Concurrency Guarantees

  • Multiple goroutines may call GOMAXPROCS concurrently. The runtime serialises them via sched.lock. Each call sees a consistent snapshot.
  • Reads from runtime.GOMAXPROCS(0) are atomic and lock-free in the fast path (the lock is acquired only to provide the precise "previous value" semantics on writes).
  • A call to runtime.GOMAXPROCS(0) is guaranteed to return a value consistent with the most recent completed write across all goroutines.

Platform-Specific Behaviour

Linux

Full support. cgroup-aware defaults. sched_getaffinity respected.

Darwin (macOS)

No cgroup detection (the OS does not use cgroups). NumCPU returns logical CPUs as visible to the process. Default GOMAXPROCS = NumCPU.

Windows

No cgroup equivalent. NumCPU returns the count from GetActiveProcessorCount. Default GOMAXPROCS = NumCPU.

Windows job objects can limit CPU; Go does not detect this. Set GOMAXPROCS manually.

FreeBSD, OpenBSD, NetBSD

NumCPU returns the platform-native count. No quota detection.

wasip1, js/wasm

Always single-threaded. GOMAXPROCS = 1, immutable.

Solaris / illumos

NumCPU via sysconf(_SC_NPROCESSORS_ONLN). No quota detection.

Android

Same as Linux for cgroup detection. App-level CPU governors are not detected.


Compatibility and History

Version Date Change
1.0 2012-03 GOMAXPROCS exists; default = 1.
1.1 2013-04 GMP scheduler; P count tracks GOMAXPROCS.
1.5 2015-08 Default = NumCPU().
1.14 2020-02 Async preemption bounds STW for GOMAXPROCS resizes.
1.16 2021-02 cgroup v1 quota detection on Linux.
1.18 2022-03 cgroup v2 quota detection on Linux.
1.21 2023-08 runtime/metrics exposes /sched/gomaxprocs:threads.
1.22 2024-02 Minor improvements to cgroup parsing robustness.
1.23 2024-08 Documentation clarifications; no behaviour change.

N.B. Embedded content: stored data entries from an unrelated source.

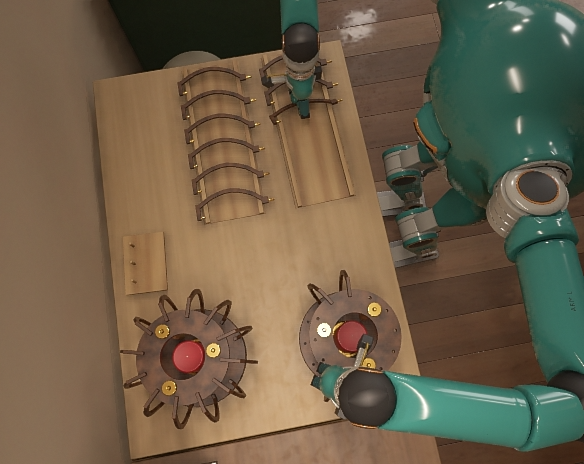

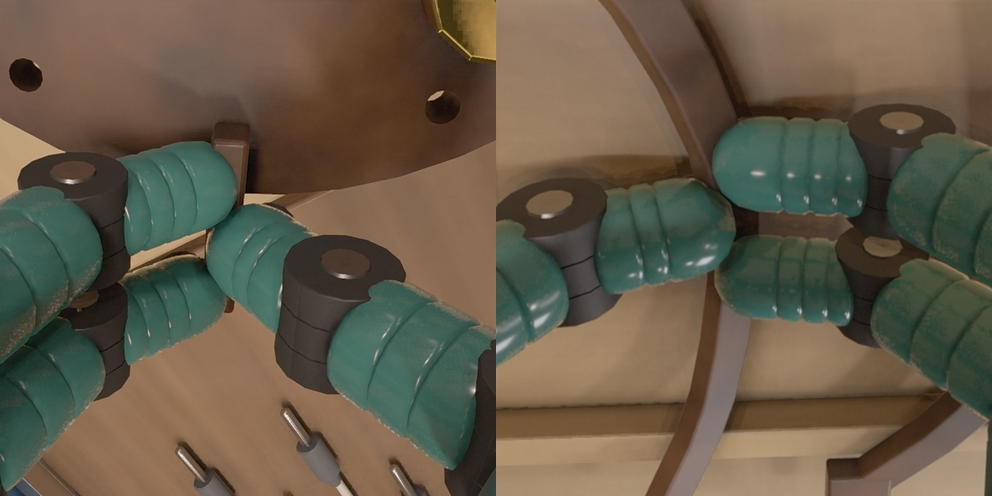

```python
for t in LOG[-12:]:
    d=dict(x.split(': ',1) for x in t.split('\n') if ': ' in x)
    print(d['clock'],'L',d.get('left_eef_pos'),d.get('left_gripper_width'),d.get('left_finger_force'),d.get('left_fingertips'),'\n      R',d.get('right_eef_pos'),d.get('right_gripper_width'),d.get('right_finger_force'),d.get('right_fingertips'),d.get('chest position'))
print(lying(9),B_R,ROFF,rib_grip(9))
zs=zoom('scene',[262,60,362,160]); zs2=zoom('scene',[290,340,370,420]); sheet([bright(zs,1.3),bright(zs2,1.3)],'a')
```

Deprecation guarantees: the Go 1 compatibility promise covers runtime.GOMAXPROCS. The function will not be removed. Its semantics may be refined but not broken.


Self-Assessment

  • I can state the default GOMAXPROCS value for each Go version 1.0 to 1.23.
  • I know the precedence order: explicit call → env var → cgroup → affinity → CPU count.
  • I know which cgroup files Go reads and when (v1 from 1.16, v2 from 1.18).
  • I can describe the STW semantics including the no-op fast path.
  • I know platform-specific defaults for Linux, Darwin, Windows, and wasm.
  • I can read runtime.GOMAXPROCS(0) and explain why the argument must be non-positive.

This specification is the contract; the runtime is the implementation. When the two disagree, file an issue at golang.org/issue. As of Go 1.23, the contract above is accurate.